Opinion for the court filed by Circuit Judge HENDERSON.
The issue in this appeal is whether back pay awarded in settlement of a racial discrimination claim filed under Title VII of the Civil Rights Act of 1964, 42 U.S.C. §§ 2000e et seq. (1988), is excludable from a taxpayer’s income as damages received on account of a personal injury under section 104(a)(2) of the Internal Revenue Code. The Tax Court held that such an award is not.
Sparrow v. Commissioner,
I.
This case was tried on stipulated facts below. The appellant, Cleveland B. Sparrow, Sr., was employed as a GS-9 computer specialist with the Department of the Navy for a period before February 14, 1977. On that date, Sparrow resigned his position after receiving a notice of removal and filed a complaint under Title VII 1 alleging, *435 inter alia, that he had been the victim of racial discrimination. The Navy rejected Sparrow’s complaint. Sparrow then sought review by the Equal Employment Opportunity Commission (EEOC).
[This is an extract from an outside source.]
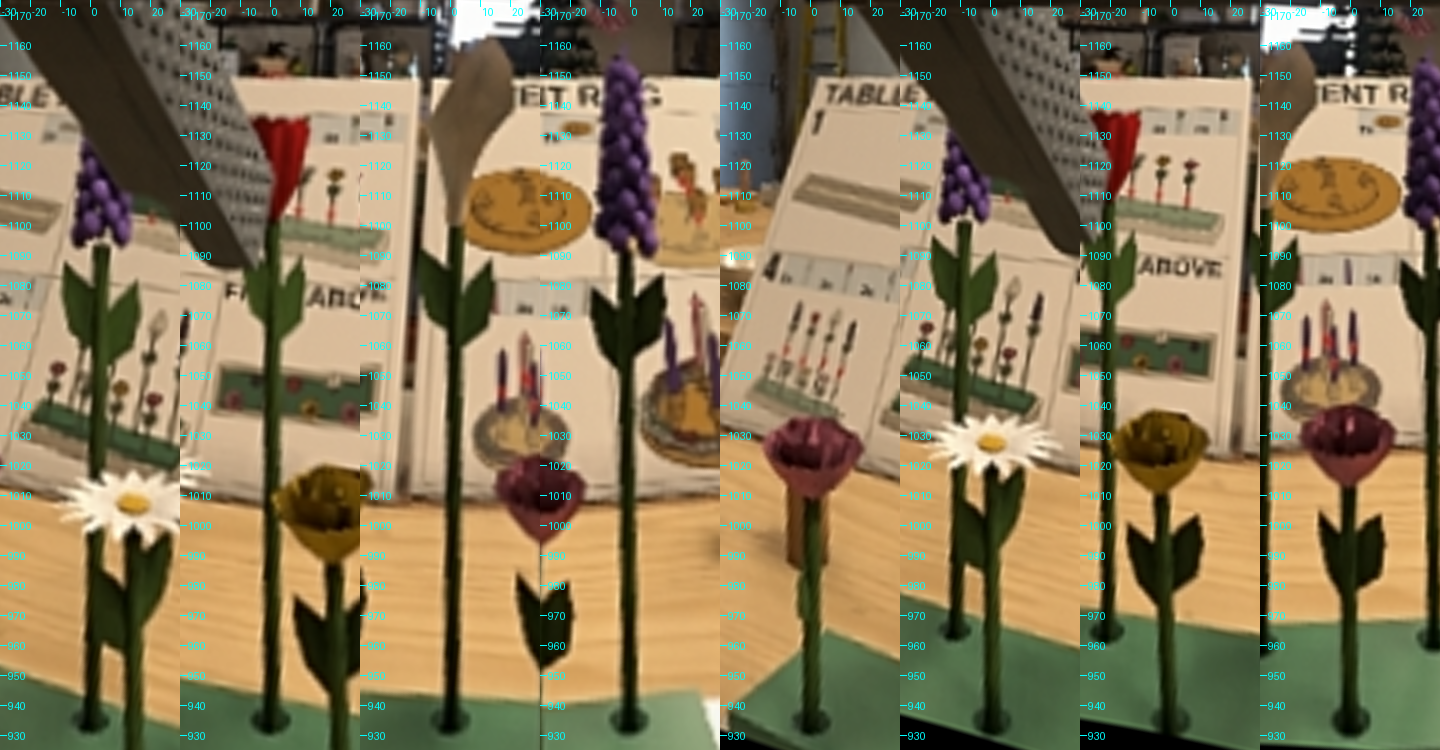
On January 31, 1980, the EEOC held that the Navy had violated its regulations in terminating Sparrow and ordered it to reinstate him pending its investigation of Sparrow’s alleged unlawful discharge and other complaints. Although the Navy did begin an investigation, it did not reinstate Sparrow.
Thereafter, Sparrow sought an injunction enforcing the EEOC’s order in the district court. The district court denied Sparrow’s request as moot because the Navy had begun to investigate but its decision did not address the Navy’s failure to reinstate Sparrow.
Shortly after the Navy completed its investigation, Sparrow agreed to settle his complaint. Under the settlement agreement, Sparrow withdrew his request for a hearing on the complaint and also agreed not to initiate any future action or proceeding alleging racial discrimination or reprisal arising out of his employment with the Navy. The settlement agreement covered Sparrow’s claims “in law or in equity, including, but not limited to, any and all claims under the Back Pay Act of 1966
2
... and Title VII of the Civil Rights Act of 1964 ... or the provisions of the United States Constitution.”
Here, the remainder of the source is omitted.